A Tale of Five Balloons
- Author: Miriam Roth
- Illustrator: Ora Ayal
- Language: Hebrew
- Genre: Children's literature
- Published: 1974
- Publisher: Poalim Library
- Pages: 32

= A Tale of Five Balloons =

A Tale of Five Balloons (Hebrew: מעשה בחמישה בלונים, Ma'ase b'Khamisha Balonim) is an Israeli children's book by Miriam Roth published in 1974 and illustrated by Ora Ayal. The book has become a classic of Israeli children's literature.

==Plot==
The book is about five children each of whom get a balloon from Ruti's mother — a blue balloon for Ruti, yellow for Ron, purple for Sigalit, green for Uri and red for Alon. During the book, all the children's balloons burst, with the exception of Alon's, which the wind blew out of the children's reach. The children look at the balloon and shout "Bye, bye, red balloon!".

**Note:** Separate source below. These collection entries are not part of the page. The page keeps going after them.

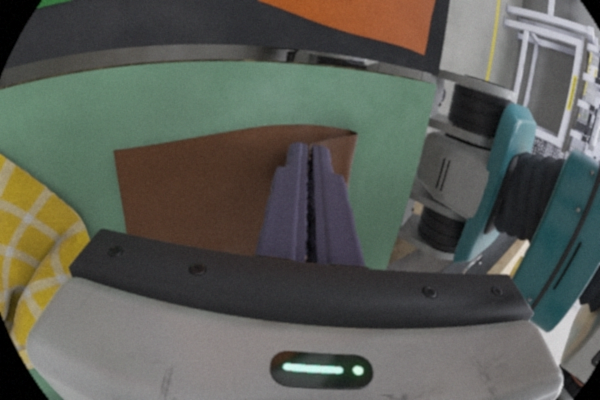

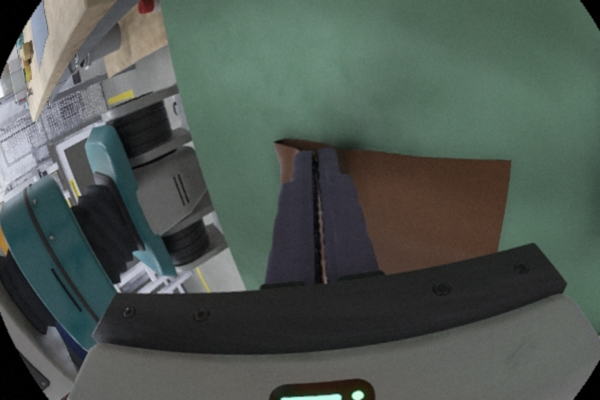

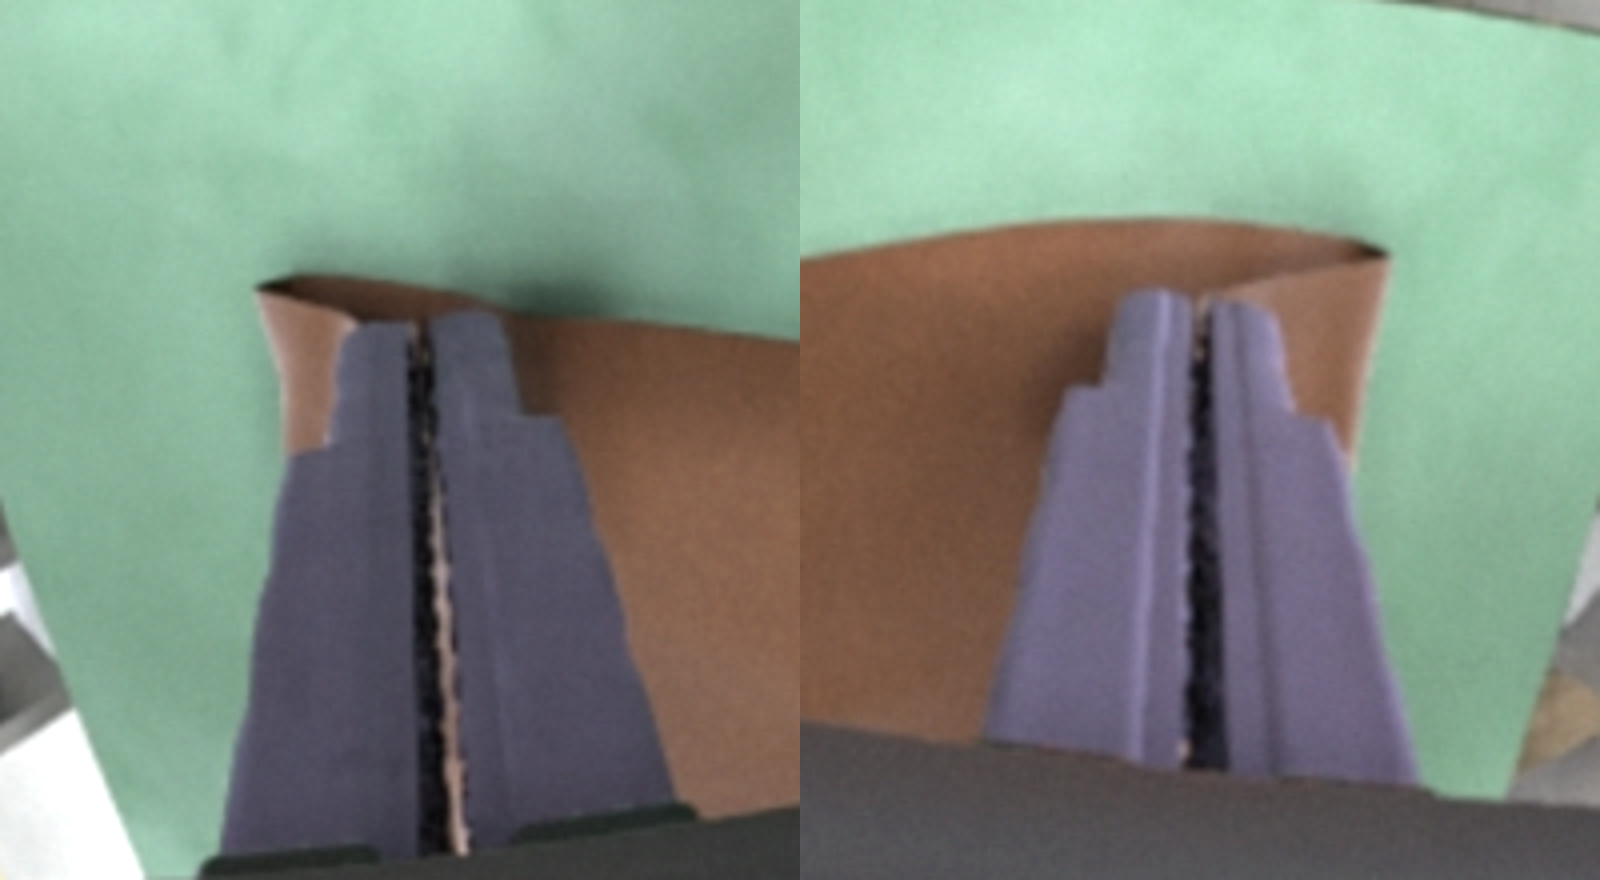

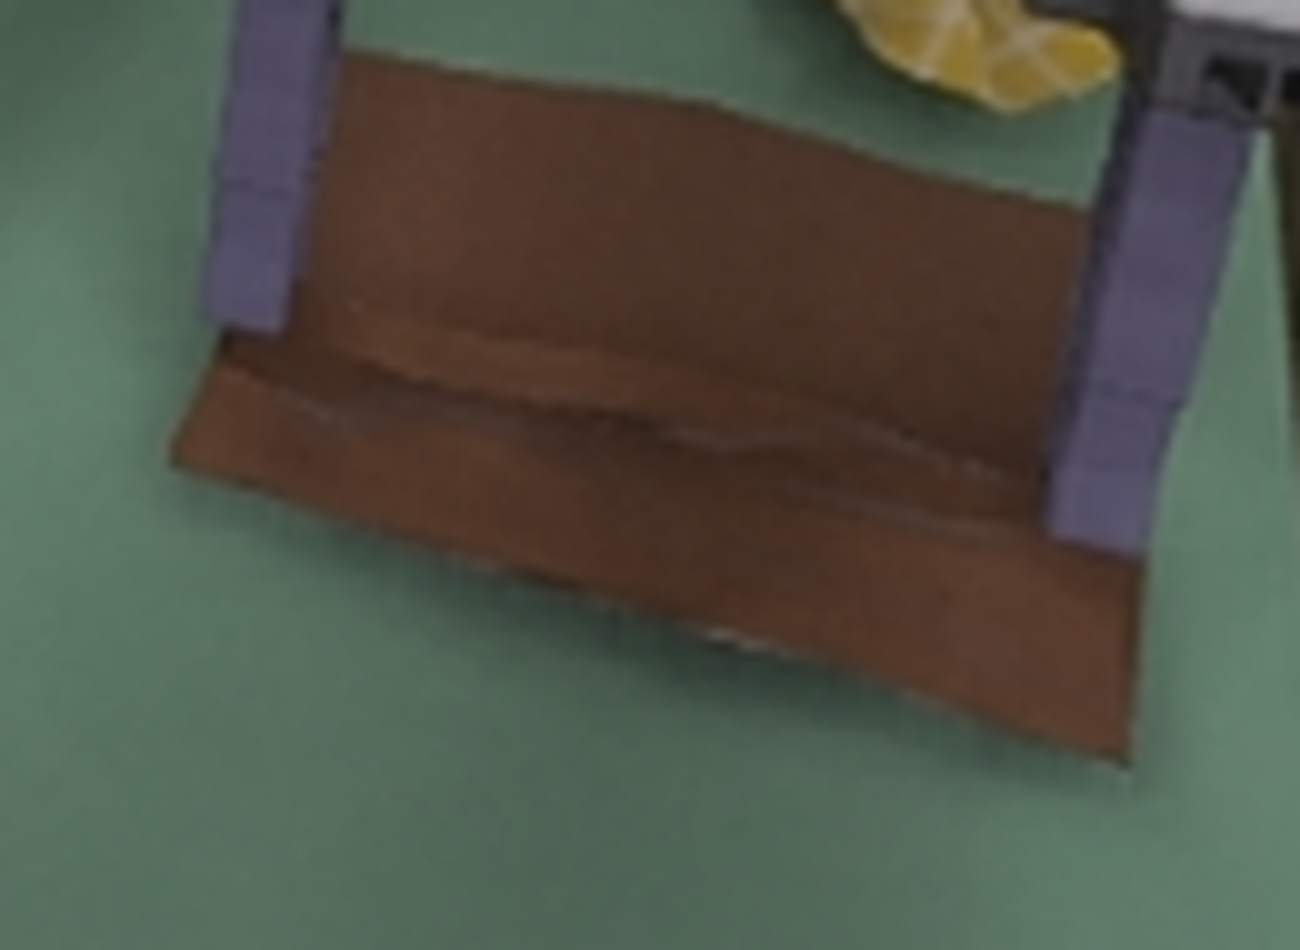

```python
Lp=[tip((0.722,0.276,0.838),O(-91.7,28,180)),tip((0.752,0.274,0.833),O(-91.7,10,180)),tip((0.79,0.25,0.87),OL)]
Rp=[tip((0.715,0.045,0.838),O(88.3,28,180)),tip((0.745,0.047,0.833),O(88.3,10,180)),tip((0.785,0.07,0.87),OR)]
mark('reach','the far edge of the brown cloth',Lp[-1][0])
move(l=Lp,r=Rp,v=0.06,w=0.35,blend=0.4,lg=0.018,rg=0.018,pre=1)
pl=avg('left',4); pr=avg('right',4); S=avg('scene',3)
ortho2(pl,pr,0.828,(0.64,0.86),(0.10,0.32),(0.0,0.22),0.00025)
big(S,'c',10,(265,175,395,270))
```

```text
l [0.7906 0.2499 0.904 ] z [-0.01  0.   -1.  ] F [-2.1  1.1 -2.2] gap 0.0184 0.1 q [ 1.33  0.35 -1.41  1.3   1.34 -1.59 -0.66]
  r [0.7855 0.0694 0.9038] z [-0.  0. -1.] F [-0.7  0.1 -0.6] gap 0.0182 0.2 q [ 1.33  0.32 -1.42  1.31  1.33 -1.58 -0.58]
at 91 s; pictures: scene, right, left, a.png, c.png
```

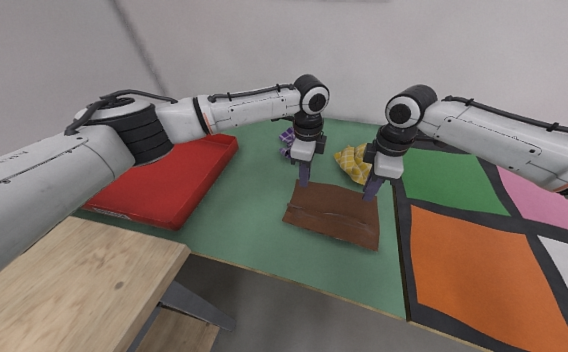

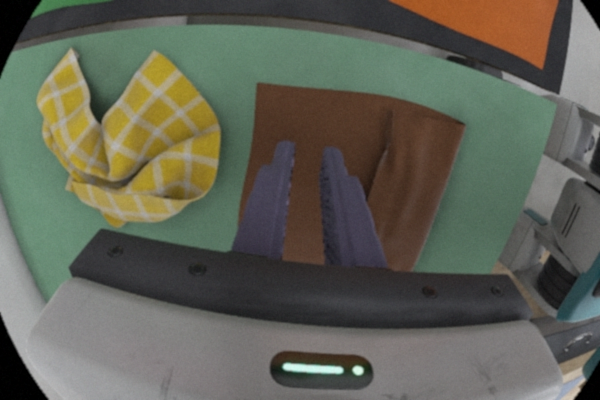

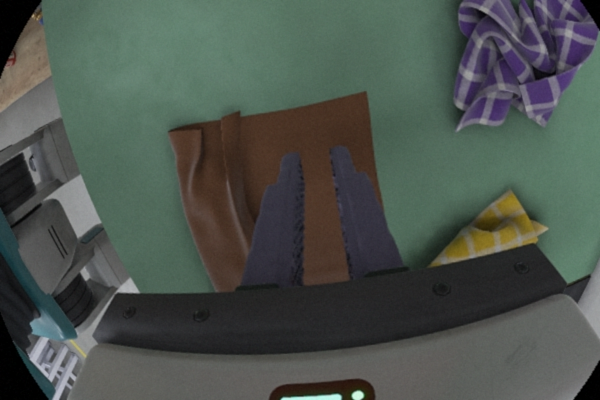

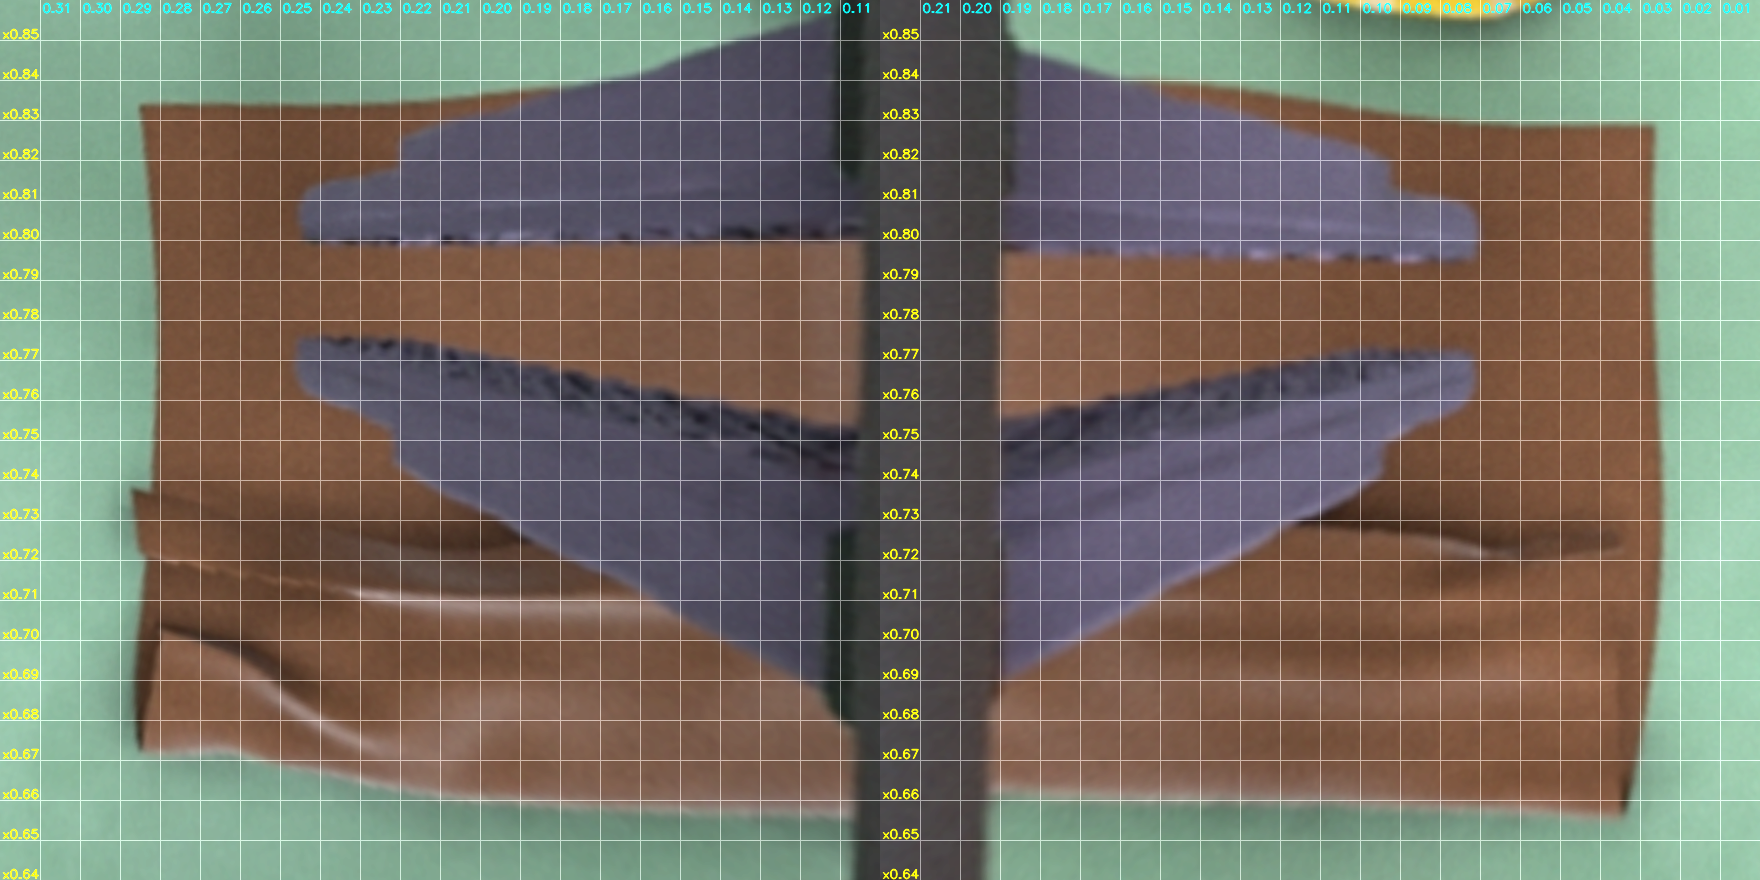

Whenever one of the balloons bursts, the children are comforted and told "that's how all balloons end up". Each balloon had burst for the following different reasons:

- Uri's balloon burst due to contact with a rose bush while Uri was playing with it like a ball.
- Ron's balloon burst after his father over-inflated it since Ron wanted it to be "as big as the Sun".
- Sigalit's balloon burst after being scratched by Mitzi, Sigalit's cat.
- Ruti's balloon burst after she hugged it tightly.